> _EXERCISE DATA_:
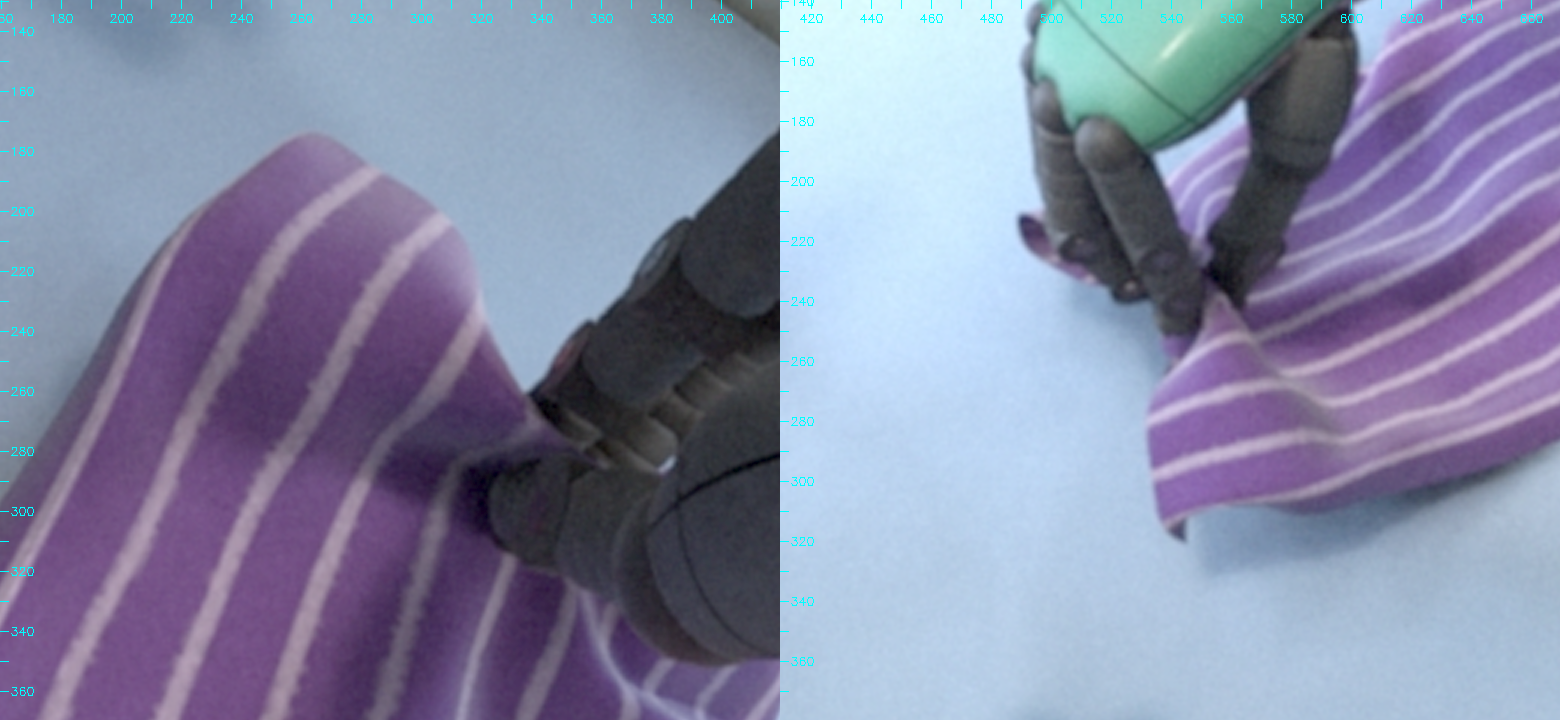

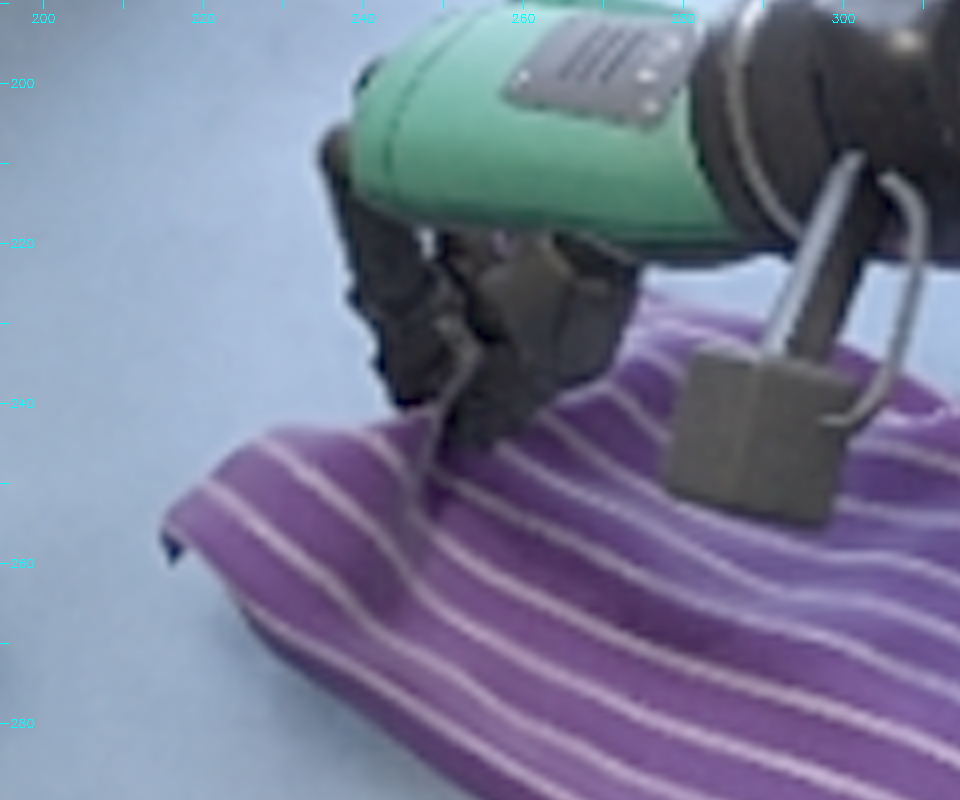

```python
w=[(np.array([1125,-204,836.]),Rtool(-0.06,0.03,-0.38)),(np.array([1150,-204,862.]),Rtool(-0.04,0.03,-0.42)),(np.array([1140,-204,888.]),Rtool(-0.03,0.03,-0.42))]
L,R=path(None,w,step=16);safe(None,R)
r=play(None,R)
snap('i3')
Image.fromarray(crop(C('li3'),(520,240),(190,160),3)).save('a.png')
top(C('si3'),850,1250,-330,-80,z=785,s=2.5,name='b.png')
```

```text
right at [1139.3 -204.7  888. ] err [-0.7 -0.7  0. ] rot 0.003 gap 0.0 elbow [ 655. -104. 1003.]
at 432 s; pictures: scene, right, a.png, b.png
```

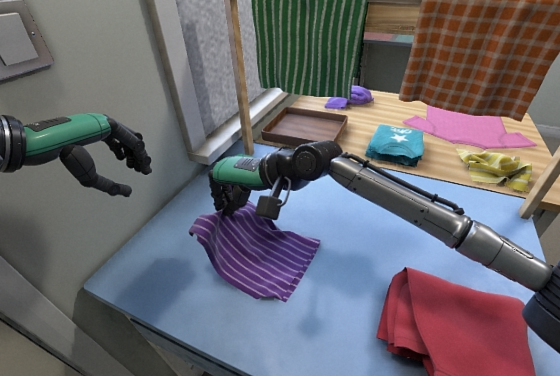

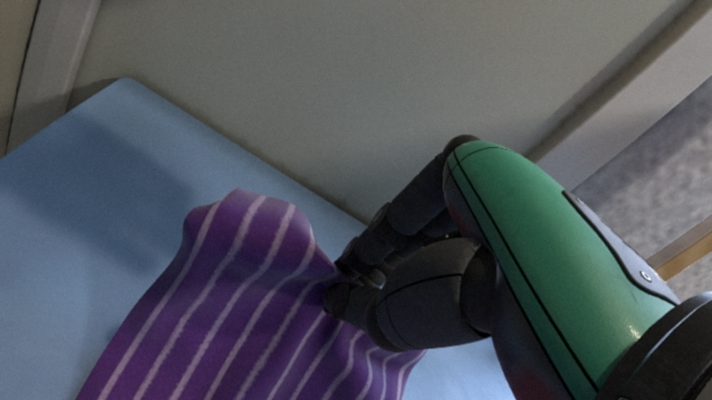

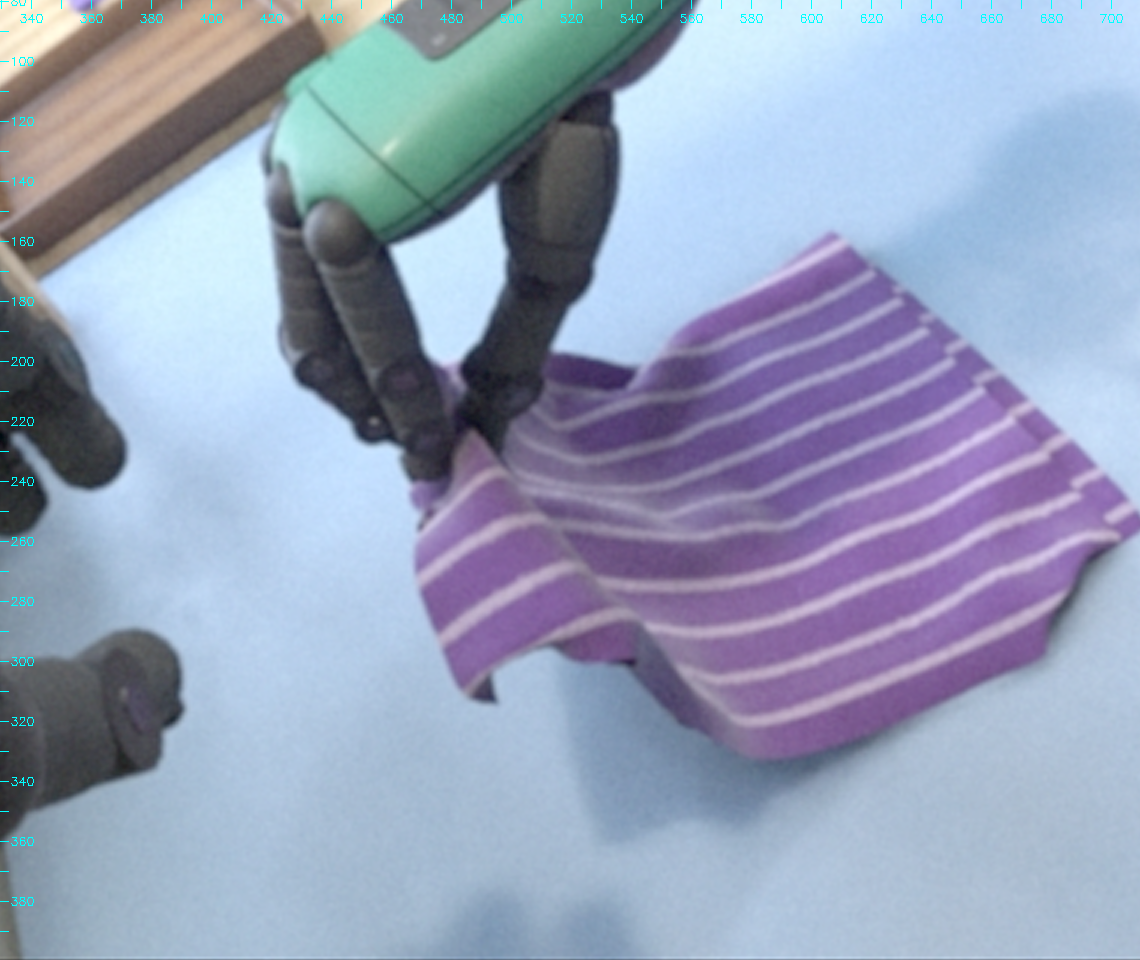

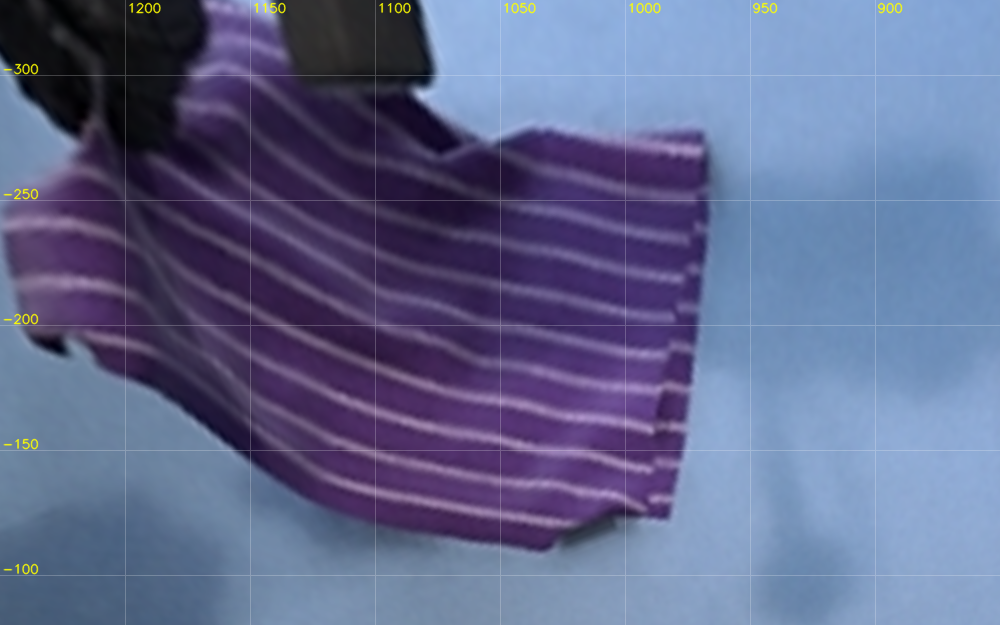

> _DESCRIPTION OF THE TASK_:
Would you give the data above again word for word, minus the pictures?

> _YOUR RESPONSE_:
```python
w=[(np.array([1125,-204,836.]),Rtool(-0.06,0.03,-0.38)),(np.array([1150,-204,862.]),Rtool(-0.04,0.03,-0.42)),(np.array([1140,-204,888.]),Rtool(-0.03,0.03,-0.42))]
L,R=path(None,w,step=16);safe(None,R)
r=play(None,R)
snap('i3')
Image.fromarray(crop(C('li3'),(520,240),(190,160),3)).save('a.png')
top(C('si3'),850,1250,-330,-80,z=785,s=2.5,name='b.png')
```

```text
right at [1139.3 -204.7  888. ] err [-0.7 -0.7  0. ] rot 0.003 gap 0.0 elbow [ 655. -104. 1003.]
at 432 s; pictures: scene, right, a.png, b.png
```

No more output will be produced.